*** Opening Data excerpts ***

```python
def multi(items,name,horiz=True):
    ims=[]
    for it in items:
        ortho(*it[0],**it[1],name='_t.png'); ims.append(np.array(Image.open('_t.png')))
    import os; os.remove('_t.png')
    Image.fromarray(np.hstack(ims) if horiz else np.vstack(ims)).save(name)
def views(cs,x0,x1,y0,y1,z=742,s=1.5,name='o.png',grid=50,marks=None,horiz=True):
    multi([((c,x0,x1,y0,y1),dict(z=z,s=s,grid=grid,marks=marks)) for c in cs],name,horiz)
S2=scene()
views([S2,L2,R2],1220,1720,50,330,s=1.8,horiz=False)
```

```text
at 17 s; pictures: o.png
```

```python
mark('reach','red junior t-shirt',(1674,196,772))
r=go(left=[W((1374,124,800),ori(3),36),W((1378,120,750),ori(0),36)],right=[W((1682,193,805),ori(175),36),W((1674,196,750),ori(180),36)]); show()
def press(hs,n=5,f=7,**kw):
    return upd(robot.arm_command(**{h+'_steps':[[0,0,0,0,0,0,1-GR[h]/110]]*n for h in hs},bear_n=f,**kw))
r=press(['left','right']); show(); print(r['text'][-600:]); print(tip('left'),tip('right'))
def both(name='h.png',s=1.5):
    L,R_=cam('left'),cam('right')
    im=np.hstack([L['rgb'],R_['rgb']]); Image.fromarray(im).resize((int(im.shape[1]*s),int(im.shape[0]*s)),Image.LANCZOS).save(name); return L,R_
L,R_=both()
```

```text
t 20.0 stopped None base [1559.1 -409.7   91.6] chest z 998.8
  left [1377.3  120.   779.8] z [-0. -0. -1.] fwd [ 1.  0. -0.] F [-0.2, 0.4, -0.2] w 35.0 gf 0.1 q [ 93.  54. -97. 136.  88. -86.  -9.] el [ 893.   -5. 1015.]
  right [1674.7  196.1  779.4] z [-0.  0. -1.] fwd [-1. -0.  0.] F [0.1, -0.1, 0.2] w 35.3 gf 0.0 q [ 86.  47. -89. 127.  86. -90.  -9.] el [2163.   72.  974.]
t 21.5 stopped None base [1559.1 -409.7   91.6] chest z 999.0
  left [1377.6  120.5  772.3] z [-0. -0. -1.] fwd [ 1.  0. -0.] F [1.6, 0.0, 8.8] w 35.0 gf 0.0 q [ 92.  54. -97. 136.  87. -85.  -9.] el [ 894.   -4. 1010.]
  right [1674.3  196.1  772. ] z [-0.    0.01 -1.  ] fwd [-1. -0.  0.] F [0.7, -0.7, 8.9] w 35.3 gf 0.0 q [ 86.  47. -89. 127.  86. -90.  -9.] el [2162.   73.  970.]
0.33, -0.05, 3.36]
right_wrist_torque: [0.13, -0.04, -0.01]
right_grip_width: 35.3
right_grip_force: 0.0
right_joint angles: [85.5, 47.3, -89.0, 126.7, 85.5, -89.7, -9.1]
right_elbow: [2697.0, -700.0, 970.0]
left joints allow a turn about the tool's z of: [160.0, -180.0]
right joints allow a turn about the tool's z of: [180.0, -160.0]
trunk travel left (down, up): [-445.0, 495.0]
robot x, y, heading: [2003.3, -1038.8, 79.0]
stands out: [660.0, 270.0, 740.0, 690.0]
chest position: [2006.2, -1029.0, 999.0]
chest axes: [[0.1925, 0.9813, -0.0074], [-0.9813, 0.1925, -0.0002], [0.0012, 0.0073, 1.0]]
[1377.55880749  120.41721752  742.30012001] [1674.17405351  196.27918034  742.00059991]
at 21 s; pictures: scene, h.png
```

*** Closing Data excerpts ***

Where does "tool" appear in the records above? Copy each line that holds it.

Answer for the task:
left joints allow a turn about the tool's z of: [160.0, -180.0]
right joints allow a turn about the tool's z of: [180.0, -160.0]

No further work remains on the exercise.